When I returned from Bangalore to Australia, and began to apply the
Bangalore Principles, it caused not a few raised eyebrows (and some elegantly expressed denunciations of legal heresy). But it is interesting as I look back over the decade since Bangalore in 1988 to see the growing impact of the
Bangalore Principles not only in Australia but in other lands which share the common law tradition. This is, as Lord Cooke of Thorndon has suggested, a law that is "undergoing evolution". In this evolution, we are all, in a sense, the disciples of Justice Bhagwati. His impact on the legal system of India was great and is enduring. But it was not enough. His insights had to be shared with a wider world, including with judicial and legal colleagues in Australia.
ENCOURAGEMENT
I therefore welcome the publication of the collected writings and speeches of Justice Bhagwati. Some great judges, who influence the development of law in their jurisdictions, have an even greater impact by their extra-curial writing. Justice Benjamin Cardozo, long-time judge, and Chief Justice, of the New York Court of Appeals, probably had greater impact in his later years, and in the years since his death, by virtue of his extra-judicial writing. In 1920, the Yale Law School invited him to deliver the Storr Lectures. These were published in his highly acclaimed volume
The Nature of the Judicial Process. Subsequently he published two additional series of lectures,
The Growth of the Law (1924) and
The Paradoxes of Legal Science (1928). Deservedly, they won him international acclaim.

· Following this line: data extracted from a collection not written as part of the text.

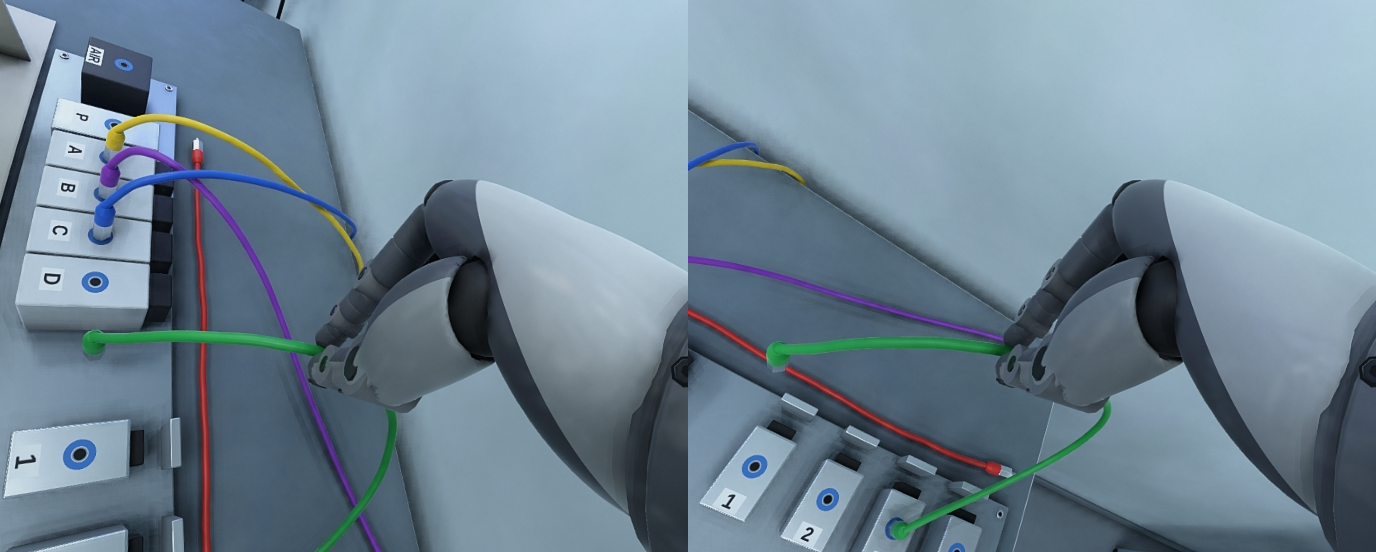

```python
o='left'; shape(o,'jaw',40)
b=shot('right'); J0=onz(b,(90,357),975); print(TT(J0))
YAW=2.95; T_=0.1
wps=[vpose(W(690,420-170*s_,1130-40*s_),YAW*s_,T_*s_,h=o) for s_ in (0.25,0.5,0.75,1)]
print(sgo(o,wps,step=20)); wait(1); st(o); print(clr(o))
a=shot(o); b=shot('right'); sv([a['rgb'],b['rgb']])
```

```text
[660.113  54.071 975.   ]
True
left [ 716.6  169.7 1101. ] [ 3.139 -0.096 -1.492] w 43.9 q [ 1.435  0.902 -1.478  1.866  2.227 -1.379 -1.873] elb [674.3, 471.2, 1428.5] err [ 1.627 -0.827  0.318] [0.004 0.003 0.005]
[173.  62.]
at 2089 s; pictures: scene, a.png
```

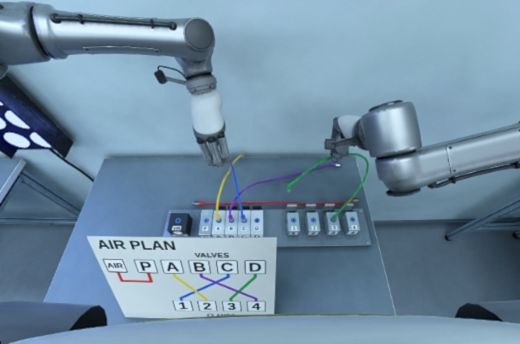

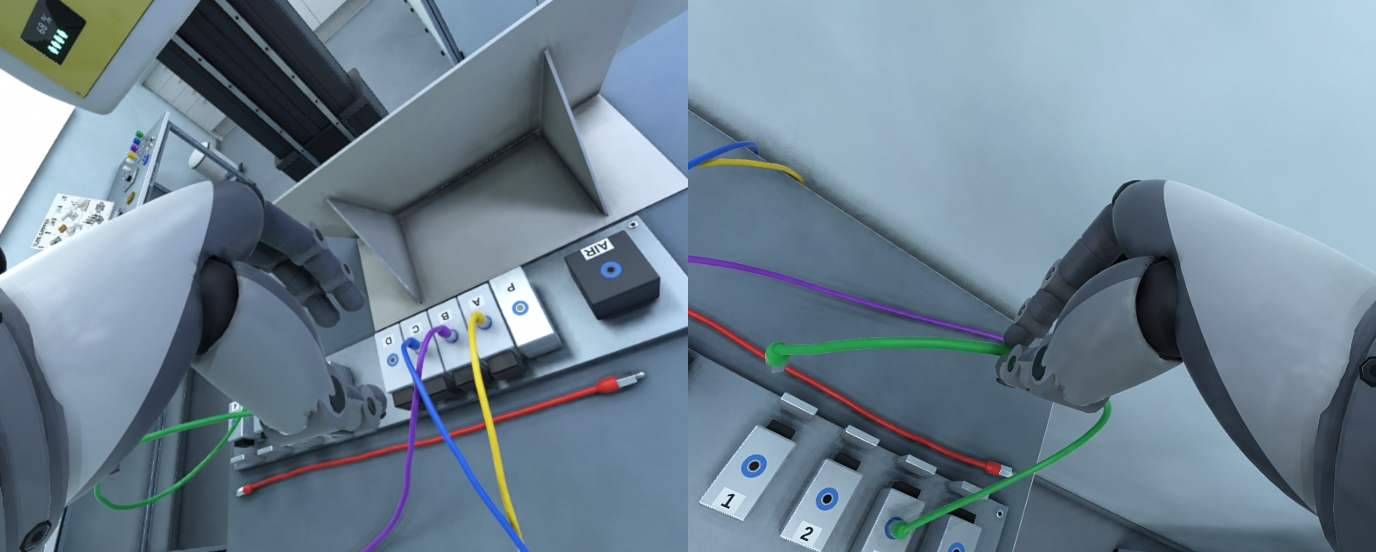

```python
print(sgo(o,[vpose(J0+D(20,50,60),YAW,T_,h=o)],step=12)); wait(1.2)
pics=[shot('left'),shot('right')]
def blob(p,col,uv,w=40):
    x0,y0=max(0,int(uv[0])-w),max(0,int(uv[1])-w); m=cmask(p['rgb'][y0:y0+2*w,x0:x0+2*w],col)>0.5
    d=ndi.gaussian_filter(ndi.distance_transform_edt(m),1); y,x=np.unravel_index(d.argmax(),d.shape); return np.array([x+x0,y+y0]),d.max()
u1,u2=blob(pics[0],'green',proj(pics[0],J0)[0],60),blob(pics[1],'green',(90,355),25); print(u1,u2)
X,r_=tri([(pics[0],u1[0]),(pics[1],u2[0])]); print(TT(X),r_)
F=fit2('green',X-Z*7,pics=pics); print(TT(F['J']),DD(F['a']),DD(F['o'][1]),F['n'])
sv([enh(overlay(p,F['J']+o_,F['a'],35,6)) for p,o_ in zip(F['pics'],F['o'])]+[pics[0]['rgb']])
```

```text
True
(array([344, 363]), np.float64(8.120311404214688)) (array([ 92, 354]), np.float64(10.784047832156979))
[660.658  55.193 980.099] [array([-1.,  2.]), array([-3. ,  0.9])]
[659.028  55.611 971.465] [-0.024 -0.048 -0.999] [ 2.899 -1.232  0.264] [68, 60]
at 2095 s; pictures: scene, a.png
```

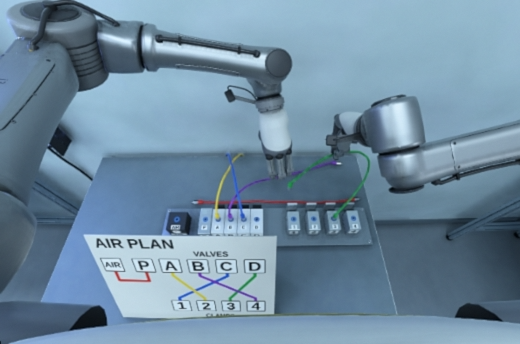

Justice Bhagwati already enjoys similar international acclaim. To rise to become the head of the legal and judicial system of the most populous nation on earth which lives by the rule of law and under constitutional authority, is itself a glittering achievement. But since his retirement from active judicial life, Justice Bhagwati has devoted his boundless energy to the work of the United Nations and the international human rights bodies which stimulate, criticise and inspire the champions of human rights around the world. Most notably, he has served as a member (and lately Vice-Chairman) of the United Nations Human Rights Committee, a most influential position to which he was recently re-elected. He has been Chairman of the Board of the Centre for the Independence of Judges and Lawyers in Geneva. This body, a creation of the International Commission of Jurists, brought us into even closer association during the time that he was Chairman of the Centre and I was President of the Commission. He has limitless enthusiasm for good and righteous causes. He continues to instruct young lawyers and young judges in the ways by which they can convert the noble sentiments of human rights into their daily professional work. He is, in fact, an inspiration.
I do not doubt that Justice Bhagwati's writings and speeches will bring the subtle and idealistic working of his mind to the attention of a still larger audience, so that his influence becomes even more widespread and enduring. It is a matter of pride for me, as an Australian judge and a judicial brother, to be associated with this most timely work. I pay tribute to the Honourable P N Bhagwati, my teacher.